The exponential growth of CXA over the past three years is due to the uniqueness of the business model in the insurance brokerage industry — no other business offers a similar model, and with as much ease and convenience. “We’ve taken an industry that’s been standing still for 50 years and completely changed the rules of the game,” says Chow. “We use big data to help companies and each employee to understand how they can get healthier, and how to personalise not just one’s insurance but also one’s wellness. This also allows companies to project the future trajectory of their employees’ health and costs involved, which in turn helps them to break the cost curve using the same amount of money that they are already spending on insurance.”
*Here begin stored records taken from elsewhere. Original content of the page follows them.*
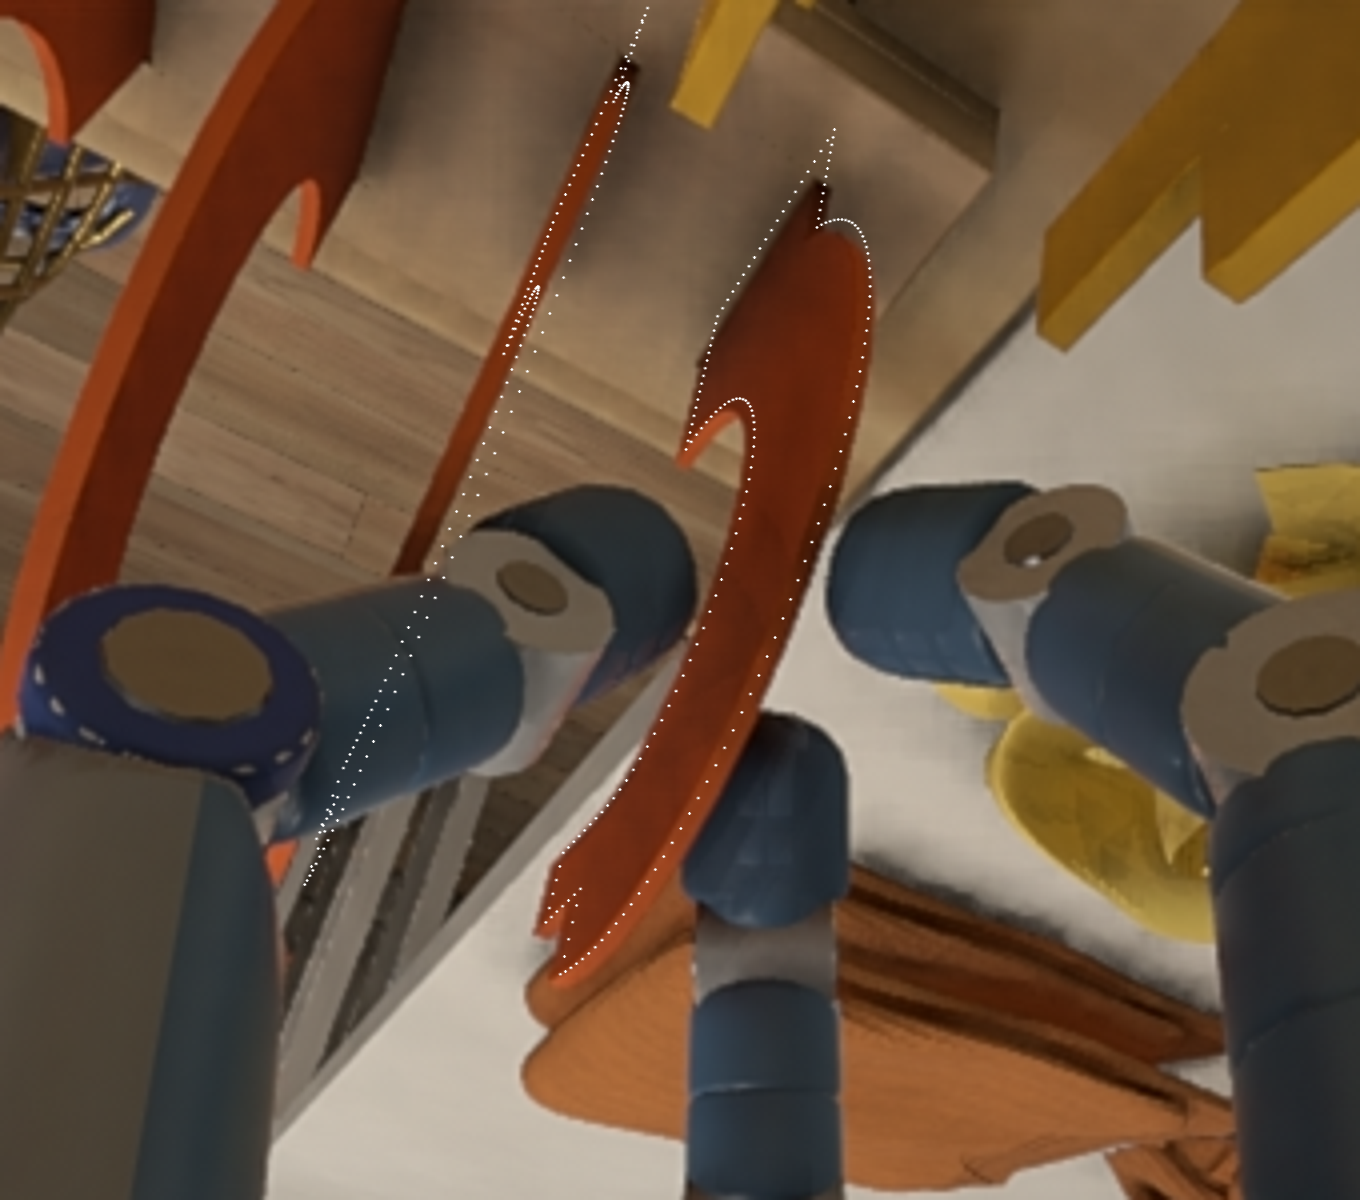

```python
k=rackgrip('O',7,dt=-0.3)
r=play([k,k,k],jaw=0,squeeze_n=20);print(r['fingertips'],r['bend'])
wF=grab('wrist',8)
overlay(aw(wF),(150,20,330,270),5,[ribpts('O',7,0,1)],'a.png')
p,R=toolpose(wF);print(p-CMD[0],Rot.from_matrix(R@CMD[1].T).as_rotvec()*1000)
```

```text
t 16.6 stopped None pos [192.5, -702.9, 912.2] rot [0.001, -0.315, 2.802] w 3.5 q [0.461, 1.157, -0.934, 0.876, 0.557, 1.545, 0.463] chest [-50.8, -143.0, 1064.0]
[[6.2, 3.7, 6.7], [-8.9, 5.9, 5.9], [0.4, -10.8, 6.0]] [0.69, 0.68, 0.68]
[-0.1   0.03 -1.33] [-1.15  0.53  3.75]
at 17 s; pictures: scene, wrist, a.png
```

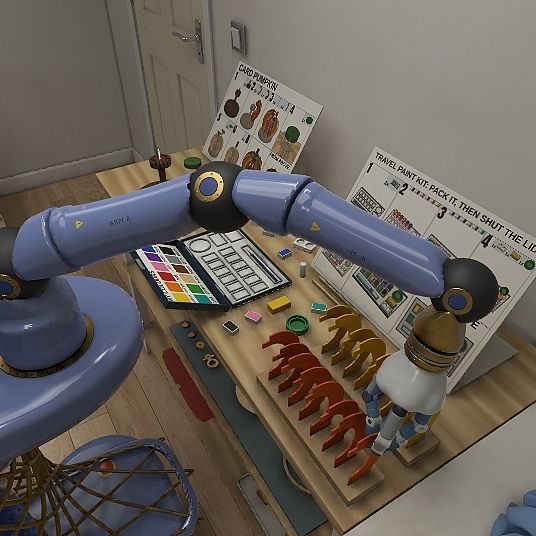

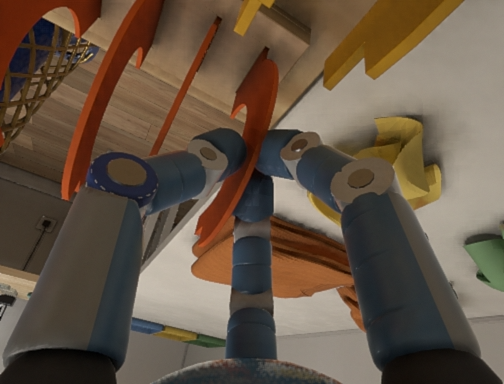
According to Chow, the question that every company should ask itself is: Why go back to traditional brokers if all they do is get you the best price, whereas we do that plus give your employees personalised choices, improve their health and lower your costs — all at exactly the same price by appointing CXA as the broker?
As the founder and CEO, Chow’s role also entails overseeing funding with the company’s CFO, working with the team on developing innovative products and services, and speaking at conferences to educate the industry on new ways to do business. Despite having no marketing spend, CXA and Koo are a regular face in the media, having received coverage by publications such as The Business Times, The Straits Times, The EDGE, TODAY, Bloomberg, CNBC, Channel NewsAsia, TechCrunch, Asia Insurance Review, Human Resources Magazine, Forbes and others. It has also won countless awards in the HR, healthcare, as well as insurance industries, further sealing its position as the most notable and fastest growing new health and insurtech start-up in Asia.
To ensure the continued growth and sustainability of the business, Chow says it is crucial to address scalability. “We are now scaling the tech platform and building a share services operation to support the growth of the company in 10 countries. And we need to be sure that everyone’s goals are aligned.” To this end, she is building the CXA Academy to train existing employees and initiate people from outside the industry.
“It’s a one-of-a-kind platform and not yet replicated by anyone else,” she says, further adding that she has since brought in a lot of industry professionals who initially refused to join the start-up when it was small.
When asked what she would have done differently, Chow laughs. “Maybe I would have bought the smallest broker instead of the biggest one! I spent all my savings of $5 million and signed a personal guarantee to borrow another $5 million to bet that this would work out. Because of this, my retired husband returned to the workforce and my daughter had to work for her US college tuition fees. But acquiring Pan Group has helped me a lot and I am glad that I did it. It’s just that it’s exponentially more work when you build a tech start-up and transform a large SME at the same time.”
Although she has her sights on ambitious goals, Chow — who has two previous dot-com start-ups to her credit — has her feet firmly on the ground, and advises budding entrepreneurs to be pragmatic and realistic in their vision. “You have to find a solution to a problem that needs to be solved, for which people would be willing to pay. In my first two start-ups, I thought if I invented something, people would come, but that is simply not true. It has to address a problem that matters.
“With CXA. I am trying to build a Singaporean company that leapfrogs the West to beat the US and European global companies at their games,” Koo concludes. “And we want to build a great firm that will continue to attract the best employees and the largest clients.”